De manière similaire, le Groupe de travail à composition non limitée sur le vieillissement a conclu lors de sa dernière session en 2015, à laquelle j’ai participé conformément à la résolution 24/20, que les mécanismes existants visant à garantir le plein exercice des droits civils, politiques, sociaux, économiques et culturels des personnes âgées présentaient des failles [voir A/AC.278/2015/2, p. 8].

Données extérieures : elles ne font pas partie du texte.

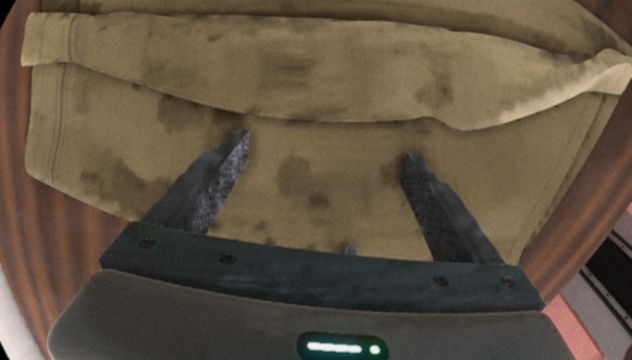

A cet égard, diverses propositions de nouveaux instruments et de nouvelles mesures ont été faites, conformément au mandat du Groupe de travail à New York, notamment l’élaboration d’une convention consacrée spécialement à la question ou d’un protocole facultatif se rapportant à une convention existante. Puisque le corps et les conclusions de mon rapport seront portés à l’attention du Groupe de travail lors de sa prochaine session en décembre 2016, je souhaite aussi faire appel aux États à redoubler d’efforts pour définir la meilleure manière de renforcer la protection des droits fondamentaux des personnes âgées, et à étudier les différentes propositions qui ont été faites, en particulier l’élaboration d’une convention sur les droits des personnes âgées. L’on espère également que le Groupe de travail présentera à l’Assemblée générale, en temps voulu, une proposition indiquant, entre autres, les principaux éléments qui devraient figurer dans un instrument juridique international visant à promouvoir et à protéger les droits et la dignité des personnes âgées, dont il n’est pas suffisamment tenu compte dans les mécanismes en place et qui requièrent donc une meilleure protection internationale, comme l’a demandé l’Assemblée générale dans sa résolution 67/139 en date du 20 décembre 2012.

La nécessité de renforcer la protection des droits fondamentaux des personnes âgées faisant l’unanimité, les divergences existantes doivent pouvoir être surmontées sans délai pour répondre aux attentes des millions de personnes âgées dont les droits fondamentaux doivent devenir réalité.

La création par ce Conseil, en 2013, du mandat dont je suis titulaire a constitué un basculement conceptuel de l’approche du vieillissement axée principalement sur l’économie et le développement à une approche axée sur l’impératif des droits de l’homme qui considère les personnes âgées, non comme de simples bénéficiaires, mais comme des sujets de droit, dotés de droits spécifiques dont l’exercice doit être garanti par les Etats. Elle a aussi donné l’impulsion, à Genève, d’un processus qui a été approfondi par la récente formation du Groupe des Amis des droits des personnes âgées.

Je tiens à remercier l’Argentine et la Slovénie pour cette initiative en espérant que cela permettra d’approfondir les discussions menées au niveau du Conseil des droits de l’homme, et de garantir que cette instance demeure saisie de cette question importante et activement associée à l’édification de la société de demain.

Monsieur le Président,
Excellences,
Mesdames et Messieurs,

Permettez-moi de manière plus générale de souligner que je souhaite poursuivre cette coopération fructueuse avec tous les États membres, les organismes des Nations Unies et les organisations régionales, les procédures spéciales et les organes subsidiaires du Conseil des droits de l’homme, les organisations de la société civile, les sociétés scientifiques, les associations de personnes âgées et les personnes âgées elles-mêmes dans le monde entier dans l’unique objectif d’assurer qu’elles puissent vivre dans la dignité et jouir pleinement de leurs droits.

Avant de conclure, je souhaite aussi tirer votre attention sur l’exposition de photos sur les personnes âgées qui est en cours dans la Passerelle et qui restera jusqu’à la fin de la session du Conseil. Je vous invite aussi vivement à participer à la manifestation parallèle On human rights of older persons: imperatives & desiderata cet après-midi de 16h30 à 18h en sale XXIII.

Je vous remercie pour votre attention.